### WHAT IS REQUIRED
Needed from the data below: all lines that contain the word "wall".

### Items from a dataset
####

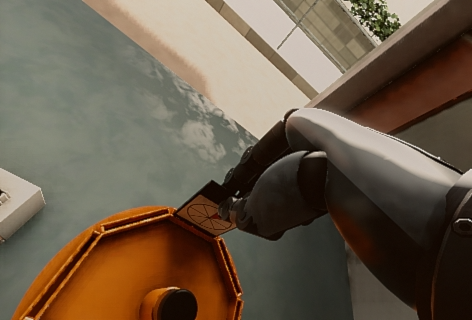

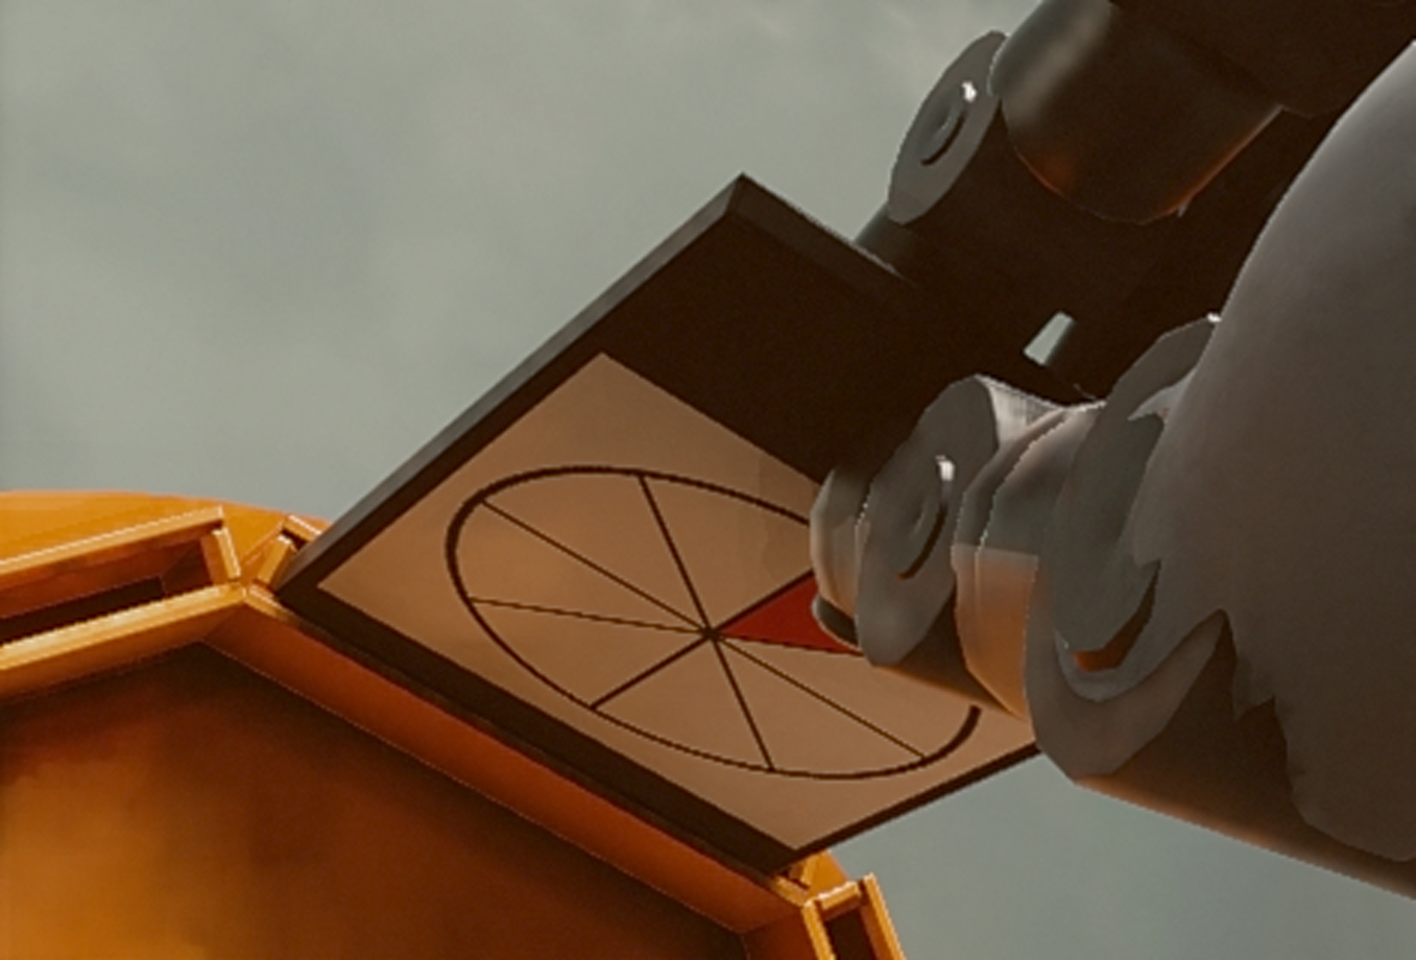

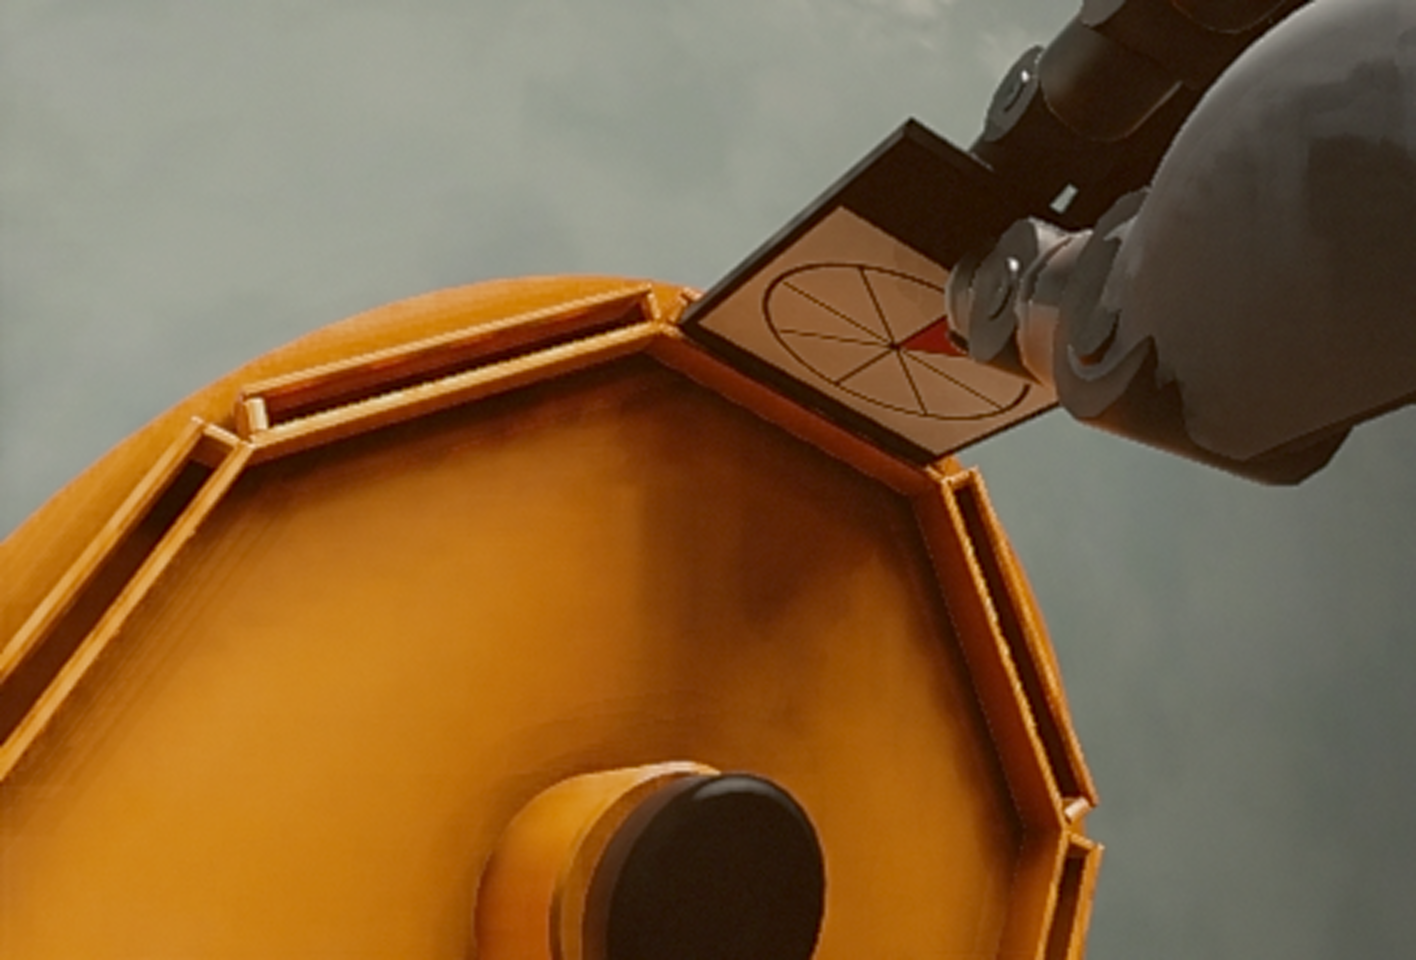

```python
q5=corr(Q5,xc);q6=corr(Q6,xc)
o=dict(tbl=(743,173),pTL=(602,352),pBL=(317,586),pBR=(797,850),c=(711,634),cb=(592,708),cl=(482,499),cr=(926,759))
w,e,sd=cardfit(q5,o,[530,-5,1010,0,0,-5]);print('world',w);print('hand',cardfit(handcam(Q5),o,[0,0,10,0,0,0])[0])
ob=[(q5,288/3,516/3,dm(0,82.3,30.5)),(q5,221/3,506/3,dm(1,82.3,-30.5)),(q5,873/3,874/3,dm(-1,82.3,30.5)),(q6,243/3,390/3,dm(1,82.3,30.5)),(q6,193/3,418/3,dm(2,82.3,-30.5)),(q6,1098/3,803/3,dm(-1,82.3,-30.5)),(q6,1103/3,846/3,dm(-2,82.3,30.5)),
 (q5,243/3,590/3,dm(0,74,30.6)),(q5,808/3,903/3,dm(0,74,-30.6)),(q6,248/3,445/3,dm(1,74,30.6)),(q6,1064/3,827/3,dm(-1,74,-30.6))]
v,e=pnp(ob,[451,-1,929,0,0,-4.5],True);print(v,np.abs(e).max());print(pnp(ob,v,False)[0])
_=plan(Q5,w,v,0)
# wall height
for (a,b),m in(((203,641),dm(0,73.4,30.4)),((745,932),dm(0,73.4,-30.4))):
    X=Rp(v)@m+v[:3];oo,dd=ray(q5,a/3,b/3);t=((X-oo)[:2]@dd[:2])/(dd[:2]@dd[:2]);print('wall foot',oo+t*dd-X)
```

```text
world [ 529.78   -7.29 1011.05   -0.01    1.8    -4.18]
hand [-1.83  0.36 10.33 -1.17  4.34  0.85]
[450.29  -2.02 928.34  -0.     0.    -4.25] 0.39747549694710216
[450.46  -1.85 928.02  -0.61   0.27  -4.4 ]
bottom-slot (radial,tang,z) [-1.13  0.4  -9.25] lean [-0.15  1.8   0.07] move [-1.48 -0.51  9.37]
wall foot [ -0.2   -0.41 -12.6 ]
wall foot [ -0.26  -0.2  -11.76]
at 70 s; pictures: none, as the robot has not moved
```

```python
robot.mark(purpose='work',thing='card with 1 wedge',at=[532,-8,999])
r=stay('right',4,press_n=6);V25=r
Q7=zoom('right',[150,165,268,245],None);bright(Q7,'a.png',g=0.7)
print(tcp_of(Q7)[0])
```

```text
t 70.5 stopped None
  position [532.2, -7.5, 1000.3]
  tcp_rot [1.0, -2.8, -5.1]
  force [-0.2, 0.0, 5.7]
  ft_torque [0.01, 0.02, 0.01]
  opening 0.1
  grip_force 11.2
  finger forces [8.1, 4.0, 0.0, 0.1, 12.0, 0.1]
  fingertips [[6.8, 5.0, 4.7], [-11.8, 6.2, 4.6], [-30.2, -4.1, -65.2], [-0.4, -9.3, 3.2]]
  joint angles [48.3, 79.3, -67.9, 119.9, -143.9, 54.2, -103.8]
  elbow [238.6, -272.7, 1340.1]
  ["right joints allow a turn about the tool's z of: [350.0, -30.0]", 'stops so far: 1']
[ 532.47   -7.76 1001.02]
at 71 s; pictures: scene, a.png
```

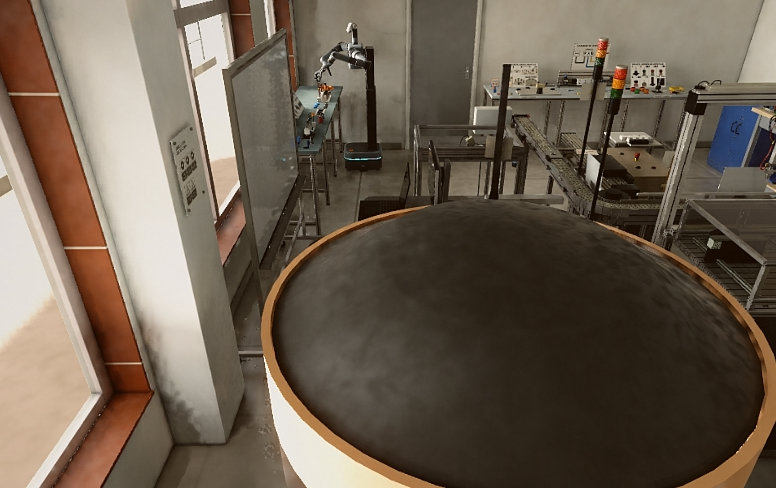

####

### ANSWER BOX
# wall height
    X=Rp(v)@m+v[:3];oo,dd=ray(q5,a/3,b/3);t=((X-oo)[:2]@dd[:2])/(dd[:2]@dd[:2]);print('wall foot',oo+t*dd-X)
wall foot [ -0.2   -0.41 -12.6 ]
wall foot [ -0.26  -0.2  -11.76]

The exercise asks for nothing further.